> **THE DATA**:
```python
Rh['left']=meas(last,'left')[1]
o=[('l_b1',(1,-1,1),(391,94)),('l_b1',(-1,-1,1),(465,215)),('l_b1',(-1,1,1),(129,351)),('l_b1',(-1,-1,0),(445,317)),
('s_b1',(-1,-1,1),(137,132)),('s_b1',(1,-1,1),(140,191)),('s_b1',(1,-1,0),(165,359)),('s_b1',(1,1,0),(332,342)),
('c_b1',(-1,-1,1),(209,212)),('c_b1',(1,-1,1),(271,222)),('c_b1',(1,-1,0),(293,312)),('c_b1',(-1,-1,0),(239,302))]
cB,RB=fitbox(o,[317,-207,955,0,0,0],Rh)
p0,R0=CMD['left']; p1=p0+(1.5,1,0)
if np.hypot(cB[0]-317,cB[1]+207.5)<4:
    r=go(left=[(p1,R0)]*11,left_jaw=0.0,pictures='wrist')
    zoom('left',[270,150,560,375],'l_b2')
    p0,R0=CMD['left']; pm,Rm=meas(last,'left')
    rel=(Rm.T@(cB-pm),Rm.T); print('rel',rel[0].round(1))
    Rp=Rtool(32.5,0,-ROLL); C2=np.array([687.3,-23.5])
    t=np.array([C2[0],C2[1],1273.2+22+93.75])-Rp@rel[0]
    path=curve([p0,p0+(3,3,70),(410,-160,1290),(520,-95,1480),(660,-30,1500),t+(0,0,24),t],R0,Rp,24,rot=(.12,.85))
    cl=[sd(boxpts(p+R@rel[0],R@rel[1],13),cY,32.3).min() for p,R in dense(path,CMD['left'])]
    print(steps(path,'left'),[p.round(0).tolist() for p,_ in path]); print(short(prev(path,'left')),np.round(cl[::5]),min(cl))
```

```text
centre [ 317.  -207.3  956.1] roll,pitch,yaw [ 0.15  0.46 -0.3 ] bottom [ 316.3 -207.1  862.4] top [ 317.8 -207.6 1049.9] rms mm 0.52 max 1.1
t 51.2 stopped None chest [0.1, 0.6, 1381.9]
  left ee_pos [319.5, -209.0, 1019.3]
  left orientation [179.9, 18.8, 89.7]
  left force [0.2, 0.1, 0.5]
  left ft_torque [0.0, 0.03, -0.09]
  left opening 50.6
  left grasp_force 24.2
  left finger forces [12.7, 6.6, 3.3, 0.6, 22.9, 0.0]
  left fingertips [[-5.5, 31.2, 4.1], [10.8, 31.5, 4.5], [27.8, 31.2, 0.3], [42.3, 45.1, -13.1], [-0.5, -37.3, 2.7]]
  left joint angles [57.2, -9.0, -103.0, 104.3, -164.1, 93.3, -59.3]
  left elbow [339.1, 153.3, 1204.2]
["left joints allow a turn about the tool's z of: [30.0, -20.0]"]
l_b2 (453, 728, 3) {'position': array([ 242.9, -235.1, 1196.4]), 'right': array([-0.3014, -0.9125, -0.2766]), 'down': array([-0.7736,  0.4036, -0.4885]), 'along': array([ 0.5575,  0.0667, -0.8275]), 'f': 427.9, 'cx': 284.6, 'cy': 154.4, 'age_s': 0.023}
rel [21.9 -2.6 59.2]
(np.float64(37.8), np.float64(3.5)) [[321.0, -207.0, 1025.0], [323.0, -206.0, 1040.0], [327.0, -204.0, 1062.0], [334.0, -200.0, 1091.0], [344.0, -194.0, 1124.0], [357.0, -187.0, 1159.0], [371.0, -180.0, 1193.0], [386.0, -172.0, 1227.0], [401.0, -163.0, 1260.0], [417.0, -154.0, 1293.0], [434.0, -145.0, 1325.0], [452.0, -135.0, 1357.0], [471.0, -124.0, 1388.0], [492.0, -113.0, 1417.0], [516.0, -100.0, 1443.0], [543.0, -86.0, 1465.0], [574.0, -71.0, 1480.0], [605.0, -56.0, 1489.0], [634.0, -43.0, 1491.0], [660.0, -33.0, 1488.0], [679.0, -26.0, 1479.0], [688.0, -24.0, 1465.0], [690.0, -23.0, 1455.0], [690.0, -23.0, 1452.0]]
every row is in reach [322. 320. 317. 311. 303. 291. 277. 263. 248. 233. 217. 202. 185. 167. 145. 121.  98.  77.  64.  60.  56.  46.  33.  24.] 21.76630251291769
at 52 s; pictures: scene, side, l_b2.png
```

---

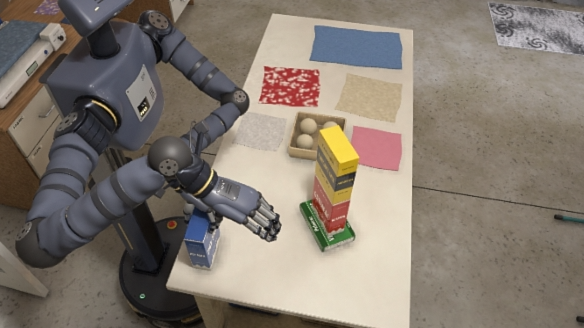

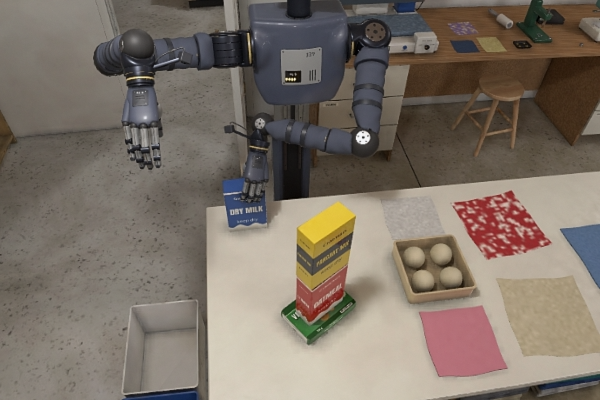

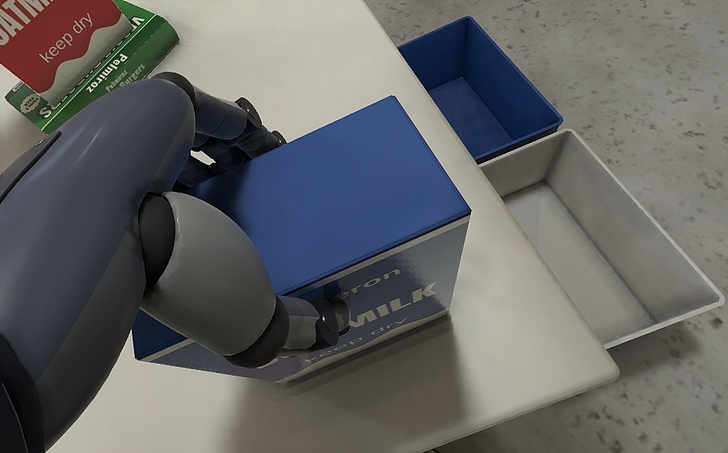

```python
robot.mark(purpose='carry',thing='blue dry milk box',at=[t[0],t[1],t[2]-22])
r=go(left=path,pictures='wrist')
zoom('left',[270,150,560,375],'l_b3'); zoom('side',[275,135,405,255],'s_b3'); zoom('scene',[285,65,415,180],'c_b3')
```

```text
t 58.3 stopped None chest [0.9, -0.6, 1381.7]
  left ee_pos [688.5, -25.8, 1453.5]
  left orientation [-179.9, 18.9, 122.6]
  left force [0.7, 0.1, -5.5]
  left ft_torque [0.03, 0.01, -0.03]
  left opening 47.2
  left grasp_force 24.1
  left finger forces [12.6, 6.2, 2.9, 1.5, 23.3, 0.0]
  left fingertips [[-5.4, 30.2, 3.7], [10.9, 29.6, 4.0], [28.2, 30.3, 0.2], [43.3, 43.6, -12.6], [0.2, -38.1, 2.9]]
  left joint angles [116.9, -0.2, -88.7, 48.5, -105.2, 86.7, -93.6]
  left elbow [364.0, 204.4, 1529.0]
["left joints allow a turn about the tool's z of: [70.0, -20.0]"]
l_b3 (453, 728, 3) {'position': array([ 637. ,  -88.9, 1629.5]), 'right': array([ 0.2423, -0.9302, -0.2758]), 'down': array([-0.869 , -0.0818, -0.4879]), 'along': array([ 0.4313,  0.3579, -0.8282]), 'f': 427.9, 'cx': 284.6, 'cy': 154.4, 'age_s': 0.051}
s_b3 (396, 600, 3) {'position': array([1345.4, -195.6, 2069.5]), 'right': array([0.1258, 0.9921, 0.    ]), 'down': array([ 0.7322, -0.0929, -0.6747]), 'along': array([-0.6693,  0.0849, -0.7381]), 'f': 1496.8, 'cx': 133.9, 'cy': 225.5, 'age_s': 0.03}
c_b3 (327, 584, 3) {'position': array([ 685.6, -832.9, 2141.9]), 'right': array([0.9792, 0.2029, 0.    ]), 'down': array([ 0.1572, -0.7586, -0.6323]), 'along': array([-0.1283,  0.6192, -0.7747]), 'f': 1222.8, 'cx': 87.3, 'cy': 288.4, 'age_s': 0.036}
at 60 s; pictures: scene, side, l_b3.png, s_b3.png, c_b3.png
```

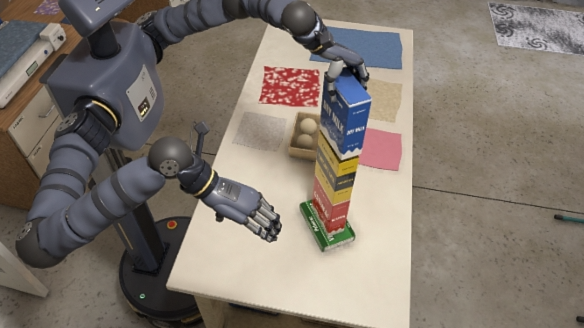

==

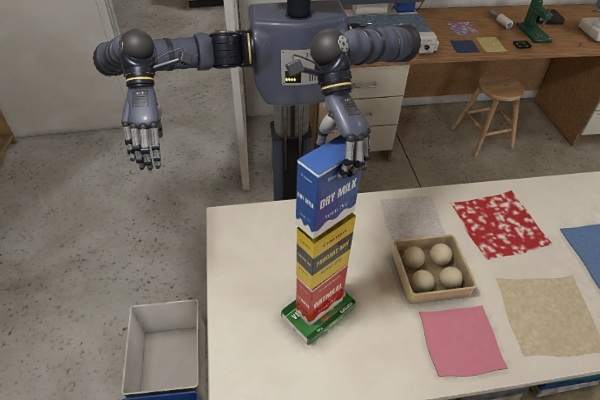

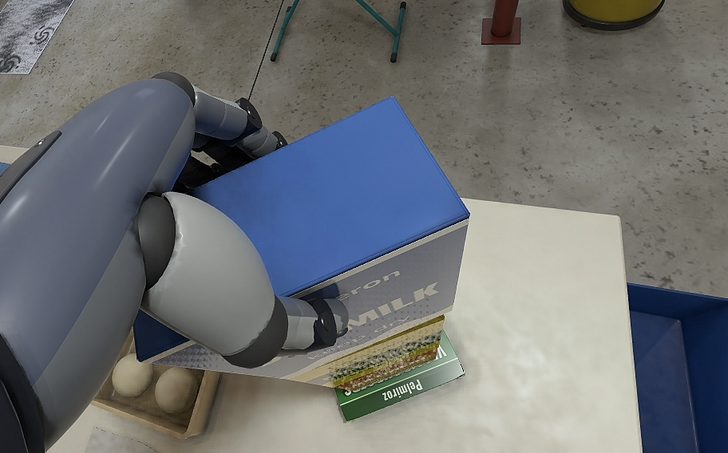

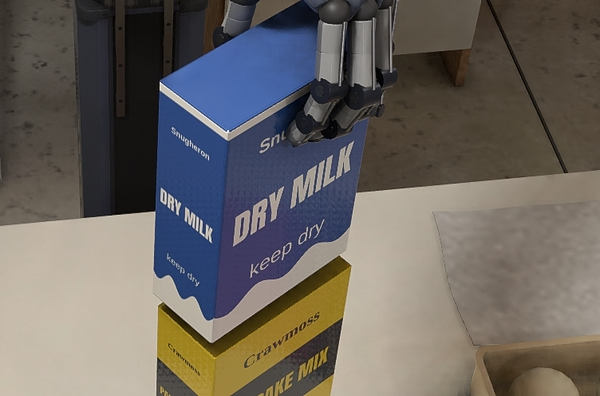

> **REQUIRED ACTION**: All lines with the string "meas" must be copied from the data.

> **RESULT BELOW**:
Rh['left']=meas(last,'left')[1]
    p0,R0=CMD['left']; pm,Rm=meas(last,'left')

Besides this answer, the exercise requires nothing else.